Moreover, the current progress meter inside the ODE is not much supported in jupyter notebook. I tested it once and it printed line by line the progress bar, which is very confusing.

And last but not least, it can be easily implemented to show progress bars of ensemble problems.

By the way, this topic goes beyond the use of a progress meter, since the Channel (or even a Remote Channel) might be used in a multitude of ways.

But you can always just use a function barrier on the solve so if your ODE solve is >100ns it’s a non-issue in practice.

But as a way to handle this, try overloading DiffEqBase.anytypedual(x::Channel, counter = 0) = Any.

Hi,

sorry for this very late response.

The code in my example is now type-stable, I don’t know if this is due to some update in either in the packages or in Julia itself.

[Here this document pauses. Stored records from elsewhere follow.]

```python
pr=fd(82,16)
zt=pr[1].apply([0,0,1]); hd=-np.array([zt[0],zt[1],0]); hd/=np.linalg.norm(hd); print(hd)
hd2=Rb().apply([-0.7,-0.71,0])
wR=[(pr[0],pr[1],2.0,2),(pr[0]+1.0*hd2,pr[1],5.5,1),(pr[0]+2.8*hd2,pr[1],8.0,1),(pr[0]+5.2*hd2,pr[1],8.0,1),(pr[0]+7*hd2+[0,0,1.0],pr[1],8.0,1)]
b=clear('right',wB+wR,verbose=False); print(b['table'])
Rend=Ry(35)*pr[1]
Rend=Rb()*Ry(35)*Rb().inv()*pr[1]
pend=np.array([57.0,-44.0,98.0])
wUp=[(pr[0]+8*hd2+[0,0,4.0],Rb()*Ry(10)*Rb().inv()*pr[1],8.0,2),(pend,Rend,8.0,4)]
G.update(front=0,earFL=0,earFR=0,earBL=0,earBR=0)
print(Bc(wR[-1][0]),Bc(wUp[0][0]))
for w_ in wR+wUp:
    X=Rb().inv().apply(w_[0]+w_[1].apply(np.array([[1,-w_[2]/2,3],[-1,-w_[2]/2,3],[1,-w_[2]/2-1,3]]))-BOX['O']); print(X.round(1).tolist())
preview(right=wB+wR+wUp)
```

However, now, I would like to put a RemoteChannel. This would be very useful in EnsembleDistributed simulations, where the workers need to communicate somehow. (In my case they have to communicate to update the progress bar).

I saw that the code in my example becomes type-unstable if I replace the progr_channel with RemoteChannel(() -> Channel{Bool}(), 1).

It returns Any, which is a bad story.

BTW, what is the exact function barrier that you where thinking about? I tried to define a function that first defines the problem, and then another one to solve it, but nothing.

Also,

what do you mean exactly here?

That’s for a different thing? Do you have that error? Since you’re reviving a year old issue and that part changed a lot, I would presume that’s automatically handled.

Just type assert the return.

How exactly?

::T on the return of the channel

Oh great! That was easy! Thanks!

BTW, why is Julia not able to automatically infer it?

Channels act over IO so their results cannot be inferred. You could send practically anything if you are reading some stream of 01011010011. The only way to know what type it will be is to either read the message for what type it is, which is inherently dynamic, or to assert what type you are expecting.